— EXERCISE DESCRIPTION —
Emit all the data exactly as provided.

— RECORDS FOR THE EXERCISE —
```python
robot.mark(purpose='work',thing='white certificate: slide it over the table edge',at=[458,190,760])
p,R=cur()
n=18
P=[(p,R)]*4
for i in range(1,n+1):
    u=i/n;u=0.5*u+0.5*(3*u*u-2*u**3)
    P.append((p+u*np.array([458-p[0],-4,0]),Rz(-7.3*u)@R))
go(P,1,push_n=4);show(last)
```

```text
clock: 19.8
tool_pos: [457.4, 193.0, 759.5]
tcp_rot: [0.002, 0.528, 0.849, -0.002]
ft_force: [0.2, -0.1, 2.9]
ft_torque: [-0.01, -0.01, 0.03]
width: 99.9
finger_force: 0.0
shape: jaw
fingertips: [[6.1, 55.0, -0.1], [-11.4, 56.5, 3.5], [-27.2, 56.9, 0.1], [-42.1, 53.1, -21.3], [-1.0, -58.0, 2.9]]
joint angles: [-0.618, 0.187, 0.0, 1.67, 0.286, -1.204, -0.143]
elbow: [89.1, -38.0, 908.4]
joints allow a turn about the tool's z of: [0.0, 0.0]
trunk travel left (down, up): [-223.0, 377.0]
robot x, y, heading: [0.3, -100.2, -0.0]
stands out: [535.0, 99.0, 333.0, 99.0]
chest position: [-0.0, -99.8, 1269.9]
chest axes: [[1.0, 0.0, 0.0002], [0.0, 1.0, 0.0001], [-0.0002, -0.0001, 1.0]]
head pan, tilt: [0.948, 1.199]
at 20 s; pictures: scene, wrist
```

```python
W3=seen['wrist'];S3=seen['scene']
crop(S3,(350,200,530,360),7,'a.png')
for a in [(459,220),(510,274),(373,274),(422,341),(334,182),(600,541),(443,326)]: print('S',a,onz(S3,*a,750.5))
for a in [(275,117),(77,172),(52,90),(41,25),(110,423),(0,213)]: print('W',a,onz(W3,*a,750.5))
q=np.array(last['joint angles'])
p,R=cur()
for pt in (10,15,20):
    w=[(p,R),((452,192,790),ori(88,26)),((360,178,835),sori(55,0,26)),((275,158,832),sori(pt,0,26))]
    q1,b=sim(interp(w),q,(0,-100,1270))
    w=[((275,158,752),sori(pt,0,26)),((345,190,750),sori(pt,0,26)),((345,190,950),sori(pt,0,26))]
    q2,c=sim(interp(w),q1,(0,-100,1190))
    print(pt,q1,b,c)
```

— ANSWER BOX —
```python
robot.mark(purpose='work',thing='white certificate: slide it over the table edge',at=[458,190,760])
p,R=cur()
n=18
P=[(p,R)]*4
for i in range(1,n+1):
    u=i/n;u=0.5*u+0.5*(3*u*u-2*u**3)
    P.append((p+u*np.array([458-p[0],-4,0]),Rz(-7.3*u)@R))
go(P,1,push_n=4);show(last)
```

```text
clock: 19.8
tool_pos: [457.4, 193.0, 759.5]
tcp_rot: [0.002, 0.528, 0.849, -0.002]
ft_force: [0.2, -0.1, 2.9]
ft_torque: [-0.01, -0.01, 0.03]
width: 99.9
finger_force: 0.0
shape: jaw
fingertips: [[6.1, 55.0, -0.1], [-11.4, 56.5, 3.5], [-27.2, 56.9, 0.1], [-42.1, 53.1, -21.3], [-1.0, -58.0, 2.9]]
joint angles: [-0.618, 0.187, 0.0, 1.67, 0.286, -1.204, -0.143]
elbow: [89.1, -38.0, 908.4]
joints allow a turn about the tool's z of: [0.0, 0.0]
trunk travel left (down, up): [-223.0, 377.0]
robot x, y, heading: [0.3, -100.2, -0.0]
stands out: [535.0, 99.0, 333.0, 99.0]
chest position: [-0.0, -99.8, 1269.9]
chest axes: [[1.0, 0.0, 0.0002], [0.0, 1.0, 0.0001], [-0.0002, -0.0001, 1.0]]
head pan, tilt: [0.948, 1.199]
at 20 s; pictures: scene, wrist
```

```python
W3=seen['wrist'];S3=seen['scene']
crop(S3,(350,200,530,360),7,'a.png')
for a in [(459,220),(510,274),(373,274),(422,341),(334,182),(600,541),(443,326)]: print('S',a,onz(S3,*a,750.5))
for a in [(275,117),(77,172),(52,90),(41,25),(110,423),(0,213)]: print('W',a,onz(W3,*a,750.5))
q=np.array(last['joint angles'])
p,R=cur()
for pt in (10,15,20):
    w=[(p,R),((452,192,790),ori(88,26)),((360,178,835),sori(55,0,26)),((275,158,832),sori(pt,0,26))]
    q1,b=sim(interp(w),q,(0,-100,1270))
    w=[((275,158,752),sori(pt,0,26)),((345,190,750),sori(pt,0,26)),((345,190,950),sori(pt,0,26))]
    q2,c=sim(interp(w),q1,(0,-100,1190))
    print(pt,q1,b,c)
```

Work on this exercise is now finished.